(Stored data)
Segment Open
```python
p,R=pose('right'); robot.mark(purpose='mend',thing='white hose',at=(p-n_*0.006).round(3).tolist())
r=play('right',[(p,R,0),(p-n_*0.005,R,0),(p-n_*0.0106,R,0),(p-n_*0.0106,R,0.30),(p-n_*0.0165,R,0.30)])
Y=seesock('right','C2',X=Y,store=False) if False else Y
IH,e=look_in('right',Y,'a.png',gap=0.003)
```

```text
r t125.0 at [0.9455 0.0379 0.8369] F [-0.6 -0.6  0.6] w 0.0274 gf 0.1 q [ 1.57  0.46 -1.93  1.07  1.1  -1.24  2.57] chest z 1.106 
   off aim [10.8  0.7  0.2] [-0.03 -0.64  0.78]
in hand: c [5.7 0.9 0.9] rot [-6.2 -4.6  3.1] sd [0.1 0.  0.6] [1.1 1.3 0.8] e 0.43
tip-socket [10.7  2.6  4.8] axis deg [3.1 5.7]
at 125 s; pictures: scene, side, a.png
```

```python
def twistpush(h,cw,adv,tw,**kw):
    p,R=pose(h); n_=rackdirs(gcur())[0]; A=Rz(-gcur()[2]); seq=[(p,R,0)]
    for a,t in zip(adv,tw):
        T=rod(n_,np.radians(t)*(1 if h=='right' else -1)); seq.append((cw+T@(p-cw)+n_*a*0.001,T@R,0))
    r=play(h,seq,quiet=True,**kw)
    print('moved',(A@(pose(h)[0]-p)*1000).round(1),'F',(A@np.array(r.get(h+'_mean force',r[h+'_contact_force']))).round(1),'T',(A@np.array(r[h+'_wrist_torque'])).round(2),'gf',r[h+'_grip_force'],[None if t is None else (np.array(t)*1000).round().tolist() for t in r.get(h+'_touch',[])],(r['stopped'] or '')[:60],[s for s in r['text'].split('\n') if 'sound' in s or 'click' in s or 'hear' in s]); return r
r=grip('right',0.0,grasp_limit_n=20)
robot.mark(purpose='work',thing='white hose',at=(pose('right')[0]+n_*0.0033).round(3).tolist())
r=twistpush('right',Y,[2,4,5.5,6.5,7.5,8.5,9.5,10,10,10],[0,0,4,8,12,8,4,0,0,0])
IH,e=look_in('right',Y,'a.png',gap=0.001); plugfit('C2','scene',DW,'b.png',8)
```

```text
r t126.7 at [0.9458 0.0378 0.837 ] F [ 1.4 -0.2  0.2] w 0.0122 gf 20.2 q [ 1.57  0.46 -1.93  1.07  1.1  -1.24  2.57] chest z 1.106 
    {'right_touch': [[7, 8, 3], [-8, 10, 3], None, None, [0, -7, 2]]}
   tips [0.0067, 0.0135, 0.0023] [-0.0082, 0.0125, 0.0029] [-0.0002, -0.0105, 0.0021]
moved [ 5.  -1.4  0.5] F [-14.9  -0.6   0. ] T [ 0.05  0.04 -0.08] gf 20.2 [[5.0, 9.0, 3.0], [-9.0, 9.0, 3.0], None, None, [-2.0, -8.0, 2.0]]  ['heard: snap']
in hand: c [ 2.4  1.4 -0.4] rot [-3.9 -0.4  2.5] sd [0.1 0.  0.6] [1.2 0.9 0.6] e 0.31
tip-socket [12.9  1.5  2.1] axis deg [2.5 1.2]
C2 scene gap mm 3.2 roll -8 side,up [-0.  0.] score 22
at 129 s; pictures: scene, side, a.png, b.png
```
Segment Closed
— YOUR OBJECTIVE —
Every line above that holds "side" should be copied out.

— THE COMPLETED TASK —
at 125 s; pictures: scene, side, a.png
C2 scene gap mm 3.2 roll -8 side,up [-0.  0.] score 22
at 129 s; pictures: scene, side, a.png, b.png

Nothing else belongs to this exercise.